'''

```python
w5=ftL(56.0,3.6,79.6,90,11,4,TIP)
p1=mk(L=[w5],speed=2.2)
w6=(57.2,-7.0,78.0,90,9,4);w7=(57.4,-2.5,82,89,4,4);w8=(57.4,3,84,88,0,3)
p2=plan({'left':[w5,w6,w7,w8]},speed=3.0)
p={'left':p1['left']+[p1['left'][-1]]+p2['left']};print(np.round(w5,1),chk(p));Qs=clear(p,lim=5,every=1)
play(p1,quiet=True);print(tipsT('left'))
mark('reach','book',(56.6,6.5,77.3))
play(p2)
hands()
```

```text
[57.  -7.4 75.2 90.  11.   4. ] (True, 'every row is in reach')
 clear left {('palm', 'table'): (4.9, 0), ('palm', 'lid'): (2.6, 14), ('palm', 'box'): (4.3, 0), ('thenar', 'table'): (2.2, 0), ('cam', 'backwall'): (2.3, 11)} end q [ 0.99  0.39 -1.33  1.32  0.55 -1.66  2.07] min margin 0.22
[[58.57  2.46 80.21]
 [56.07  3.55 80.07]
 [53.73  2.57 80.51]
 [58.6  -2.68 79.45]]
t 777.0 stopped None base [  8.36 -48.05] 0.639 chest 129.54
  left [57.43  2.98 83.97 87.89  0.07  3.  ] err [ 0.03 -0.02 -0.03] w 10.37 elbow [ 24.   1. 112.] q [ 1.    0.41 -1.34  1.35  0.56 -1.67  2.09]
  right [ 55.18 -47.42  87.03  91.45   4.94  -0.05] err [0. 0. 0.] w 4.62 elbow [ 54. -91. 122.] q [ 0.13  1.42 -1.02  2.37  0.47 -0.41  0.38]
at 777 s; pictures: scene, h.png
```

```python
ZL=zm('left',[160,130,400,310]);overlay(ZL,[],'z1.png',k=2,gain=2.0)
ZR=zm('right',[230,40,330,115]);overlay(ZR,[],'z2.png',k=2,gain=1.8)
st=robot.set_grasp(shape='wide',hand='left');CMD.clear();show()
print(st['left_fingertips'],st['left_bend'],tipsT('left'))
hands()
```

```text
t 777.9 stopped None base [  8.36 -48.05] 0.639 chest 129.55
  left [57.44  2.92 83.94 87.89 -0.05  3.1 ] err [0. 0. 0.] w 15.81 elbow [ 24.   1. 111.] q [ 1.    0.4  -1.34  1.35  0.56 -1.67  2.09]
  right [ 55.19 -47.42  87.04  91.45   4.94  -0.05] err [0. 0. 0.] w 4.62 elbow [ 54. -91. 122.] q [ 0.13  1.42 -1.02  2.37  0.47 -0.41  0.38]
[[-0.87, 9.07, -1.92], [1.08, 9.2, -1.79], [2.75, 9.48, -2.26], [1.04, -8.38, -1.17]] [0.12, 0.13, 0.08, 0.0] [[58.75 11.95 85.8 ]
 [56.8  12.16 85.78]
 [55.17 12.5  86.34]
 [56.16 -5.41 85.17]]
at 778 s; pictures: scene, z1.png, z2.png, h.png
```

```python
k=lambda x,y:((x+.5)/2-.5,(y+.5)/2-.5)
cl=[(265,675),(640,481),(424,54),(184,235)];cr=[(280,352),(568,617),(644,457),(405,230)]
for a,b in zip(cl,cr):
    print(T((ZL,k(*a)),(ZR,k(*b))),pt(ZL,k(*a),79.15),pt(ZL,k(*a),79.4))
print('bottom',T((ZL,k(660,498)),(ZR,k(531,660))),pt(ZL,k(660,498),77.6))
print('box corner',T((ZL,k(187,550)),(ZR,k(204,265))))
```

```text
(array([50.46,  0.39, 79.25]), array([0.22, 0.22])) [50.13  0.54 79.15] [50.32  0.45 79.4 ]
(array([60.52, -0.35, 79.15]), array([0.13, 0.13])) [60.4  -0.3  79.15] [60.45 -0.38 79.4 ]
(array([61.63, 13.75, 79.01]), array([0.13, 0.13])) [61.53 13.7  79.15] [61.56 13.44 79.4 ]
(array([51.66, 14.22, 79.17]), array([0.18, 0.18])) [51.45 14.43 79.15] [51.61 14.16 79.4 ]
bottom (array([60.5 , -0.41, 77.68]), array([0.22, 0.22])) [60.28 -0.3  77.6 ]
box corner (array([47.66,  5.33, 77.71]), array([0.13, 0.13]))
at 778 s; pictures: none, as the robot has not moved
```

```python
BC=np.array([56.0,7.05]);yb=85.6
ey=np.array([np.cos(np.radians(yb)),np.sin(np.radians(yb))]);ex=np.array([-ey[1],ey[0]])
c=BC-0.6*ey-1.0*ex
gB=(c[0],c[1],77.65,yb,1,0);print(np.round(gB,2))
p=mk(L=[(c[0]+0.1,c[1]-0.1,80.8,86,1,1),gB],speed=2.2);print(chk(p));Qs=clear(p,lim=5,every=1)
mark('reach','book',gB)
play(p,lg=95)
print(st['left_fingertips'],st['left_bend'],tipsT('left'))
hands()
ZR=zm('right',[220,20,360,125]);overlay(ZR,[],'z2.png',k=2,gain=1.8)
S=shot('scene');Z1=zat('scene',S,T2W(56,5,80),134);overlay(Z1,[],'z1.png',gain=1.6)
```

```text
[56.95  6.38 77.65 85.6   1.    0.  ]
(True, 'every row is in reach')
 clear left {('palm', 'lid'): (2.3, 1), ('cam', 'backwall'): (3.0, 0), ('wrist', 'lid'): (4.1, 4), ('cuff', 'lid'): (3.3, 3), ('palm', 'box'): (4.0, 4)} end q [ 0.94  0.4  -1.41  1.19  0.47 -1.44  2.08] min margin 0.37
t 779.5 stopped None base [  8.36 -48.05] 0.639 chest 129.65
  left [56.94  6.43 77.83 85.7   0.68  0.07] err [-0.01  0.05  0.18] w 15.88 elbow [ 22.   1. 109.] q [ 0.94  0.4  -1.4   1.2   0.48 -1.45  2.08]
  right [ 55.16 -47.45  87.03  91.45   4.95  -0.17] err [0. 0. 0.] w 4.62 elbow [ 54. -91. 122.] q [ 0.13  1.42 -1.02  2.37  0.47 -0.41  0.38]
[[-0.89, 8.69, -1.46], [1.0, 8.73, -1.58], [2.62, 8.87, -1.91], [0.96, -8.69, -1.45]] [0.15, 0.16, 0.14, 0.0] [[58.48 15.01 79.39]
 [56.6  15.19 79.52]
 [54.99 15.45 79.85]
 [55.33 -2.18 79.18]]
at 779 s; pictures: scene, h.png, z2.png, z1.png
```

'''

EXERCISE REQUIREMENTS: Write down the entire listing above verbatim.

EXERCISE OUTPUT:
```python
w5=ftL(56.0,3.6,79.6,90,11,4,TIP)
p1=mk(L=[w5],speed=2.2)
w6=(57.2,-7.0,78.0,90,9,4);w7=(57.4,-2.5,82,89,4,4);w8=(57.4,3,84,88,0,3)
p2=plan({'left':[w5,w6,w7,w8]},speed=3.0)
p={'left':p1['left']+[p1['left'][-1]]+p2['left']};print(np.round(w5,1),chk(p));Qs=clear(p,lim=5,every=1)
play(p1,quiet=True);print(tipsT('left'))
mark('reach','book',(56.6,6.5,77.3))
play(p2)
hands()
```

```text
[57.  -7.4 75.2 90.  11.   4. ] (True, 'every row is in reach')
 clear left {('palm', 'table'): (4.9, 0), ('palm', 'lid'): (2.6, 14), ('palm', 'box'): (4.3, 0), ('thenar', 'table'): (2.2, 0), ('cam', 'backwall'): (2.3, 11)} end q [ 0.99  0.39 -1.33  1.32  0.55 -1.66  2.07] min margin 0.22
[[58.57  2.46 80.21]
 [56.07  3.55 80.07]
 [53.73  2.57 80.51]
 [58.6  -2.68 79.45]]
t 777.0 stopped None base [  8.36 -48.05] 0.639 chest 129.54
  left [57.43  2.98 83.97 87.89  0.07  3.  ] err [ 0.03 -0.02 -0.03] w 10.37 elbow [ 24.   1. 112.] q [ 1.    0.41 -1.34  1.35  0.56 -1.67  2.09]
  right [ 55.18 -47.42  87.03  91.45   4.94  -0.05] err [0. 0. 0.] w 4.62 elbow [ 54. -91. 122.] q [ 0.13  1.42 -1.02  2.37  0.47 -0.41  0.38]
at 777 s; pictures: scene, h.png
```

```python
ZL=zm('left',[160,130,400,310]);overlay(ZL,[],'z1.png',k=2,gain=2.0)
ZR=zm('right',[230,40,330,115]);overlay(ZR,[],'z2.png',k=2,gain=1.8)
st=robot.set_grasp(shape='wide',hand='left');CMD.clear();show()
print(st['left_fingertips'],st['left_bend'],tipsT('left'))
hands()
```

```text
t 777.9 stopped None base [  8.36 -48.05] 0.639 chest 129.55
  left [57.44  2.92 83.94 87.89 -0.05  3.1 ] err [0. 0. 0.] w 15.81 elbow [ 24.   1. 111.] q [ 1.    0.4  -1.34  1.35  0.56 -1.67  2.09]
  right [ 55.19 -47.42  87.04  91.45   4.94  -0.05] err [0. 0. 0.] w 4.62 elbow [ 54. -91. 122.] q [ 0.13  1.42 -1.02  2.37  0.47 -0.41  0.38]
[[-0.87, 9.07, -1.92], [1.08, 9.2, -1.79], [2.75, 9.48, -2.26], [1.04, -8.38, -1.17]] [0.12, 0.13, 0.08, 0.0] [[58.75 11.95 85.8 ]
 [56.8  12.16 85.78]
 [55.17 12.5  86.34]
 [56.16 -5.41 85.17]]
at 778 s; pictures: scene, z1.png, z2.png, h.png
```

```python
k=lambda x,y:((x+.5)/2-.5,(y+.5)/2-.5)
cl=[(265,675),(640,481),(424,54),(184,235)];cr=[(280,352),(568,617),(644,457),(405,230)]
for a,b in zip(cl,cr):
    print(T((ZL,k(*a)),(ZR,k(*b))),pt(ZL,k(*a),79.15),pt(ZL,k(*a),79.4))
print('bottom',T((ZL,k(660,498)),(ZR,k(531,660))),pt(ZL,k(660,498),77.6))
print('box corner',T((ZL,k(187,550)),(ZR,k(204,265))))
```

```text
(array([50.46,  0.39, 79.25]), array([0.22, 0.22])) [50.13  0.54 79.15] [50.32  0.45 79.4 ]
(array([60.52, -0.35, 79.15]), array([0.13, 0.13])) [60.4  -0.3  79.15] [60.45 -0.38 79.4 ]
(array([61.63, 13.75, 79.01]), array([0.13, 0.13])) [61.53 13.7  79.15] [61.56 13.44 79.4 ]
(array([51.66, 14.22, 79.17]), array([0.18, 0.18])) [51.45 14.43 79.15] [51.61 14.16 79.4 ]
bottom (array([60.5 , -0.41, 77.68]), array([0.22, 0.22])) [60.28 -0.3  77.6 ]
box corner (array([47.66,  5.33, 77.71]), array([0.13, 0.13]))
at 778 s; pictures: none, as the robot has not moved
```

```python
BC=np.array([56.0,7.05]);yb=85.6
ey=np.array([np.cos(np.radians(yb)),np.sin(np.radians(yb))]);ex=np.array([-ey[1],ey[0]])
c=BC-0.6*ey-1.0*ex
gB=(c[0],c[1],77.65,yb,1,0);print(np.round(gB,2))
p=mk(L=[(c[0]+0.1,c[1]-0.1,80.8,86,1,1),gB],speed=2.2);print(chk(p));Qs=clear(p,lim=5,every=1)
mark('reach','book',gB)
play(p,lg=95)
print(st['left_fingertips'],st['left_bend'],tipsT('left'))
hands()
ZR=zm('right',[220,20,360,125]);overlay(ZR,[],'z2.png',k=2,gain=1.8)
S=shot('scene');Z1=zat('scene',S,T2W(56,5,80),134);overlay(Z1,[],'z1.png',gain=1.6)
```

```text
[56.95  6.38 77.65 85.6   1.    0.  ]
(True, 'every row is in reach')
 clear left {('palm', 'lid'): (2.3, 1), ('cam', 'backwall'): (3.0, 0), ('wrist', 'lid'): (4.1, 4), ('cuff', 'lid'): (3.3, 3), ('palm', 'box'): (4.0, 4)} end q [ 0.94  0.4  -1.41  1.19  0.47 -1.44  2.08] min margin 0.37
t 779.5 stopped None base [  8.36 -48.05] 0.639 chest 129.65
  left [56.94  6.43 77.83 85.7   0.68  0.07] err [-0.01  0.05  0.18] w 15.88 elbow [ 22.   1. 109.] q [ 0.94  0.4  -1.4   1.2   0.48 -1.45  2.08]
  right [ 55.16 -47.45  87.03  91.45   4.95  -0.17] err [0. 0. 0.] w 4.62 elbow [ 54. -91. 122.] q [ 0.13  1.42 -1.02  2.37  0.47 -0.41  0.38]
[[-0.89, 8.69, -1.46], [1.0, 8.73, -1.58], [2.62, 8.87, -1.91], [0.96, -8.69, -1.45]] [0.15, 0.16, 0.14, 0.0] [[58.48 15.01 79.39]
 [56.6  15.19 79.52]
 [54.99 15.45 79.85]
 [55.33 -2.18 79.18]]
at 779 s; pictures: scene, h.png, z2.png, z1.png
```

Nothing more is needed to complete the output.